In 2006, The CT Department of Children and Families ackowledged the combined expertise that CCCC has developed in domestic violence and child protection and began subcontracting two full time CCCC staff members to provide consultation to DCF workers as part of a new statewide initiative to improve services to families experiencing violence.

CCCC began two new initiatives in July 2007. The Teen Outreach Programwas developed in collaboration with Troup Middle School and is a science-based program model first developed in 1978 and shown to be highly effective in preventing risk factors that contribute to drop out rates, academic failure, teen pregnancy and other negative behaviors among program participants. The model is based on research and theory about the developmental, social and educational needs of young people ages 12-17 and the principles of positive youth development. It utilizes weekly discussion and structured community service to help young people explore their values and their relationships with parents, peers and community, and to develop life skills such as communication, decision making and goal setting.
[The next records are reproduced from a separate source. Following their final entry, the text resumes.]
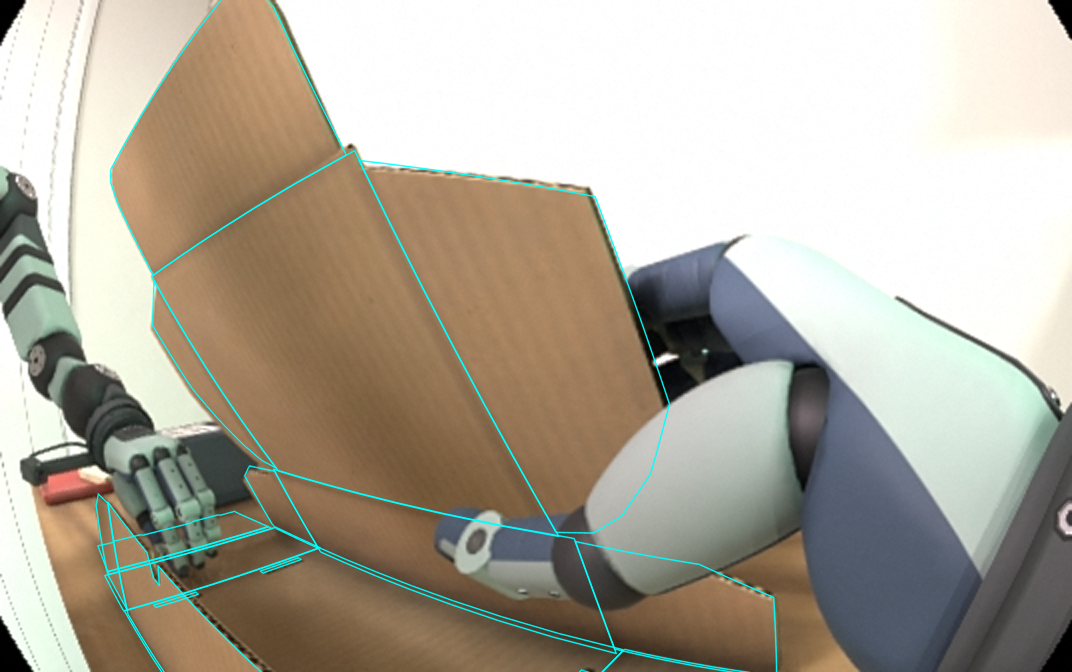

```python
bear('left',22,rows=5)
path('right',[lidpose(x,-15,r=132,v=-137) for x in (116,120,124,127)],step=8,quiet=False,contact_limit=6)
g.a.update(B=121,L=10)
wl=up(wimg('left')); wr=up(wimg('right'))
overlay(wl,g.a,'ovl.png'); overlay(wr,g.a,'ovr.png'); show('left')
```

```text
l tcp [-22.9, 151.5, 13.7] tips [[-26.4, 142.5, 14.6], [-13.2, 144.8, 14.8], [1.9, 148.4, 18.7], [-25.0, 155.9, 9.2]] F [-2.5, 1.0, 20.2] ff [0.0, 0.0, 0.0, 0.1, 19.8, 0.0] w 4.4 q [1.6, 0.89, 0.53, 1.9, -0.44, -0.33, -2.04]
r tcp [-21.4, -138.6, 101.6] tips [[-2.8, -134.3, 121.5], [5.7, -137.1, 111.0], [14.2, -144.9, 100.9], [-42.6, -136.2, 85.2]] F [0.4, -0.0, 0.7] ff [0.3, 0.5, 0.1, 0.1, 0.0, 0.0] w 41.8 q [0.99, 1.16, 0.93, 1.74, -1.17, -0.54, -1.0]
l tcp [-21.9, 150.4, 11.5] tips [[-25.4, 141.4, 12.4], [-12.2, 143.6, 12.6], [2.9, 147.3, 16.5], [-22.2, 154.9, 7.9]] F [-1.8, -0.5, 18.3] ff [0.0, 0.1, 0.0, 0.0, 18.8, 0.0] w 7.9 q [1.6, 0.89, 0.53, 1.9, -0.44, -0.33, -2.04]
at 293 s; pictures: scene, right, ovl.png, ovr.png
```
Care Coordination For Children and Youth with Special Health Needslinks children and youth with special health care needs and their families to services and resources in a coordinated effort to maximize the potential of children and youth, optimize health outcomes and improve quality of care. Comprehensive, patient-centered services are provided by four Care Coordinators responsible for completing initial assessments, developing an individualized, comprehensive and coordinated Care Plan, helping families and providers to understand, support and implement the Care Plan, making needed service referrals and addressing barriers to provision of needed services, monitoring and updating the Care Plan and providing information, education and supportive counseling to children, youth and family members and working closely with the regional and statewide Family Support Networks.

Changes in grant funding are just one reason that program services may change over time. The CCCC’s relatively small size and focus on advocacy, outreach and in-home service delivery has enabled the agency to develop programs which are flexible enough to be responsive to the changing needs in the community. As new issues develop, we are able to adapt, add or make changes to program services to address them.